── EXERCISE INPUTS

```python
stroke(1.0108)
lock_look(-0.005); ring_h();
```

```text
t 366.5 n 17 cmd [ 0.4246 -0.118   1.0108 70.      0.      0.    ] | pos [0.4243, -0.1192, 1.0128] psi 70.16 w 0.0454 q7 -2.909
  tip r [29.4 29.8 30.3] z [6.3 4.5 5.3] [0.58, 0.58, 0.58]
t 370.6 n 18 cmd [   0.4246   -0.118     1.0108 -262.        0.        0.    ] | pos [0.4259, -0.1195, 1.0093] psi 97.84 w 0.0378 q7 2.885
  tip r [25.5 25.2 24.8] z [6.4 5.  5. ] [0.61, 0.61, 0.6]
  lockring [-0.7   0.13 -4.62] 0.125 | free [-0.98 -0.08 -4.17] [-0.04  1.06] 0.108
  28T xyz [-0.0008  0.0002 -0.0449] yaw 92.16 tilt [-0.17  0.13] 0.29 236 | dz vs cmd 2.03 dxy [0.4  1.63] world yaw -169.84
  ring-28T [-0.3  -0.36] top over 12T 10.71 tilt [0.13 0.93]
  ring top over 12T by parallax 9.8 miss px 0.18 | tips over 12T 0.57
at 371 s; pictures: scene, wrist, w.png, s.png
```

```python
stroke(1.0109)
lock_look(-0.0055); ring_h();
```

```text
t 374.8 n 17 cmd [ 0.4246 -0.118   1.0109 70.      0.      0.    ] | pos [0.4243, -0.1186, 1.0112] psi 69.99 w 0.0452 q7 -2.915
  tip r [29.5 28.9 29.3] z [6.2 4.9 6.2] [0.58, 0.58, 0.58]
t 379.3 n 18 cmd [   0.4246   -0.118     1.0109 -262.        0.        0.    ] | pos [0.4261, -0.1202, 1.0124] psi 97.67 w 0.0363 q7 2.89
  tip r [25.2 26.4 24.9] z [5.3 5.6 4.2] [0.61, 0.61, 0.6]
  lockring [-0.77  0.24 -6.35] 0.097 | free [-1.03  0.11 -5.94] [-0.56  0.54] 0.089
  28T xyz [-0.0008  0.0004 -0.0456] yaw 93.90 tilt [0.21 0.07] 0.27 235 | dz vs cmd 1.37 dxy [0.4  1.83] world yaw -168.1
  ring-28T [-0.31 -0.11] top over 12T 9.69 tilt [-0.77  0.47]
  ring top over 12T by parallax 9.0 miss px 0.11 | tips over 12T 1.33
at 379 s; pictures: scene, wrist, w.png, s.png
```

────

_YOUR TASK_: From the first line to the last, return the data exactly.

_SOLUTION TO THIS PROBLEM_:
```python
stroke(1.0108)
lock_look(-0.005); ring_h();
```

```text
t 366.5 n 17 cmd [ 0.4246 -0.118   1.0108 70.      0.      0.    ] | pos [0.4243, -0.1192, 1.0128] psi 70.16 w 0.0454 q7 -2.909
  tip r [29.4 29.8 30.3] z [6.3 4.5 5.3] [0.58, 0.58, 0.58]
t 370.6 n 18 cmd [   0.4246   -0.118     1.0108 -262.        0.        0.    ] | pos [0.4259, -0.1195, 1.0093] psi 97.84 w 0.0378 q7 2.885
  tip r [25.5 25.2 24.8] z [6.4 5.  5. ] [0.61, 0.61, 0.6]
  lockring [-0.7   0.13 -4.62] 0.125 | free [-0.98 -0.08 -4.17] [-0.04  1.06] 0.108
  28T xyz [-0.0008  0.0002 -0.0449] yaw 92.16 tilt [-0.17  0.13] 0.29 236 | dz vs cmd 2.03 dxy [0.4  1.63] world yaw -169.84
  ring-28T [-0.3  -0.36] top over 12T 10.71 tilt [0.13 0.93]
  ring top over 12T by parallax 9.8 miss px 0.18 | tips over 12T 0.57
at 371 s; pictures: scene, wrist, w.png, s.png
```

```python
stroke(1.0109)
lock_look(-0.0055); ring_h();
```

```text
t 374.8 n 17 cmd [ 0.4246 -0.118   1.0109 70.      0.      0.    ] | pos [0.4243, -0.1186, 1.0112] psi 69.99 w 0.0452 q7 -2.915
  tip r [29.5 28.9 29.3] z [6.2 4.9 6.2] [0.58, 0.58, 0.58]
t 379.3 n 18 cmd [   0.4246   -0.118     1.0109 -262.        0.        0.    ] | pos [0.4261, -0.1202, 1.0124] psi 97.67 w 0.0363 q7 2.89
  tip r [25.2 26.4 24.9] z [5.3 5.6 4.2] [0.61, 0.61, 0.6]
  lockring [-0.77  0.24 -6.35] 0.097 | free [-1.03  0.11 -5.94] [-0.56  0.54] 0.089
  28T xyz [-0.0008  0.0004 -0.0456] yaw 93.90 tilt [0.21 0.07] 0.27 235 | dz vs cmd 1.37 dxy [0.4  1.83] world yaw -168.1
  ring-28T [-0.31 -0.11] top over 12T 9.69 tilt [-0.77  0.47]
  ring top over 12T by parallax 9.0 miss px 0.11 | tips over 12T 1.33
at 379 s; pictures: scene, wrist, w.png, s.png
```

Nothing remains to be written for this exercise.